Cyclic-Schottky strata of Schottky space

TL;DR

This paper investigates the connectivity properties of cyclic-Schottky strata within Schottky space, focusing on cases where the index p of the normal subgroup is at least 3.

Contribution

It extends the understanding of the structure and connectivity of cyclic-Schottky strata for higher index p in Schottky space.

Findings

Connectedness of F(g,2;t,r,s) is known.

The paper studies the connectivity of F(g,p;t,r,s) for p ≥ 3.

Abstract

Schottky space ${\mathcal S}_{g}$, where $g \geq 2$ is an integer, is a connected complex orbifold of dimension $3(g-1)$; it provides a parametrization of the ${\rm PSL}_{2}({\mathbb C})$-conjugacy classes of Schottky groups $\Gamma$ of rank $g$. The branch locus ${\mathcal B}_{g} \subset {\mathcal S}_{g}$, consisting of those conjugacy classes of Schottky groups being a finite index proper normal subgroup of some Kleinian group, is known to be connected.
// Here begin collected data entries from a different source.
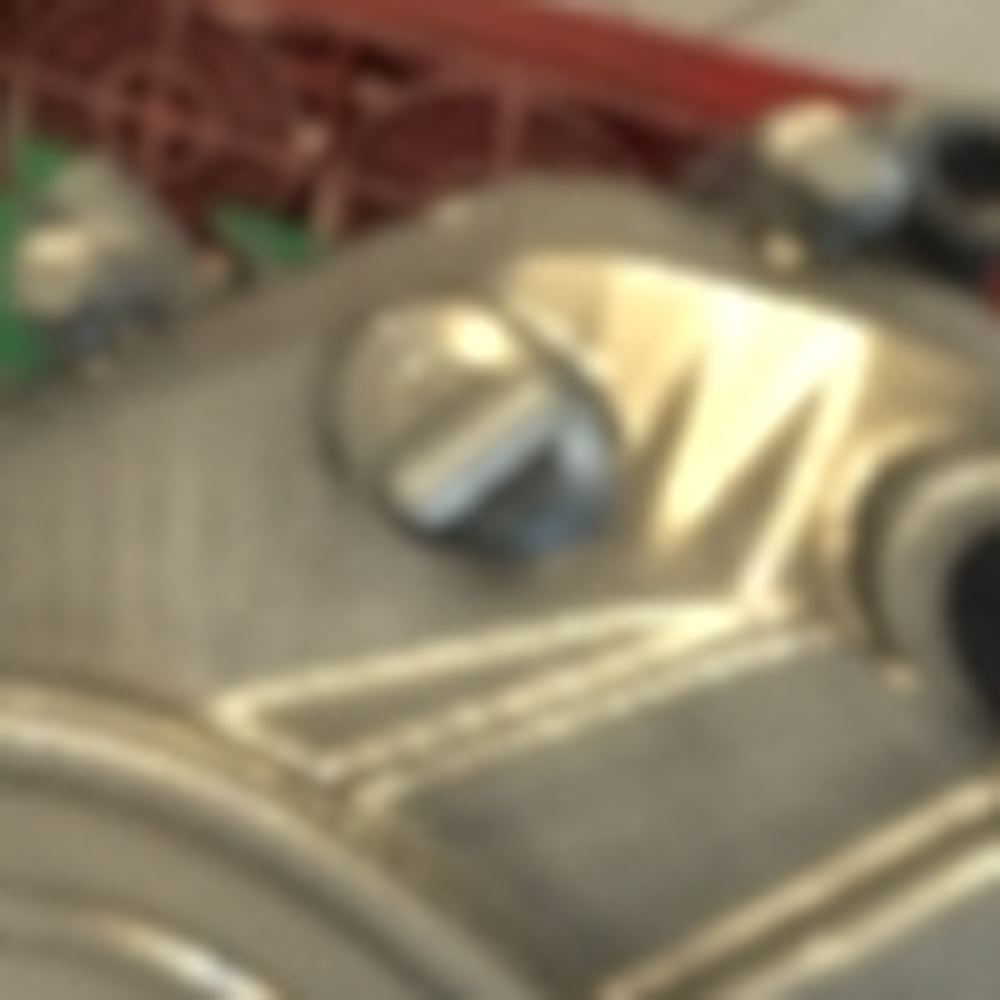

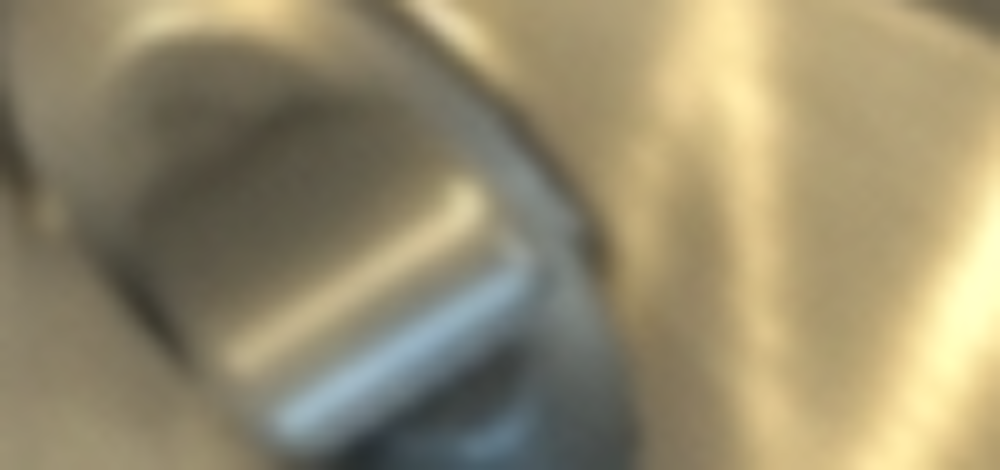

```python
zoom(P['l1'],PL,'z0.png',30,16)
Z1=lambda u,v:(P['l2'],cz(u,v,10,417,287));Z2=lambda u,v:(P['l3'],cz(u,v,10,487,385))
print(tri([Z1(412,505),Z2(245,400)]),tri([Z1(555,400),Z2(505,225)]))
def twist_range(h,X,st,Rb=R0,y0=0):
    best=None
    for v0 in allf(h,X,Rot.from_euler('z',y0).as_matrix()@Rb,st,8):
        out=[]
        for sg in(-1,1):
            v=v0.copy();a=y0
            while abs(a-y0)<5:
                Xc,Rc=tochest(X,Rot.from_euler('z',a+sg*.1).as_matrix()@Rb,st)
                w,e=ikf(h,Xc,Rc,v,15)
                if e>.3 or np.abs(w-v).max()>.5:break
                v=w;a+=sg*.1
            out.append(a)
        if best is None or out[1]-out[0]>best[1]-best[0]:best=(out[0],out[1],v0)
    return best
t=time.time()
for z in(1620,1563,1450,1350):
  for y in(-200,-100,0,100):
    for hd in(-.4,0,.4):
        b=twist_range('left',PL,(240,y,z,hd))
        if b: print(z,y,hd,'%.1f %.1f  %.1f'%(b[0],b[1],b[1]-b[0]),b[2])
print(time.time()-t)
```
If $[\Gamma] \in {\mathcal B}_{g}$, then there is a Kleinian group $K$ containing $\Gamma$ as a normal subgroup of index some prime integer $p \geq 2$. The structural description, in terms of Klein-Maskit Combination Theorems, of such a group $K$ is completely determined by a triple $(t,r,s)$, where $t,r,s \geq 0$ are integers such that $g=p(t+r+s-1)+1-r$. For each such a tuple $(g,p;t,r,s)$ there is a corresponding cyclic-Schottky stratum $F(g,p;t,r,s) \subset {\mathcal B}_{g}$. It is known that $F(g,2;t,r,s)$ is connected.In this paper, for $p \geq 3$, we study the connectivity of these $F(g,p;t,r,s)$.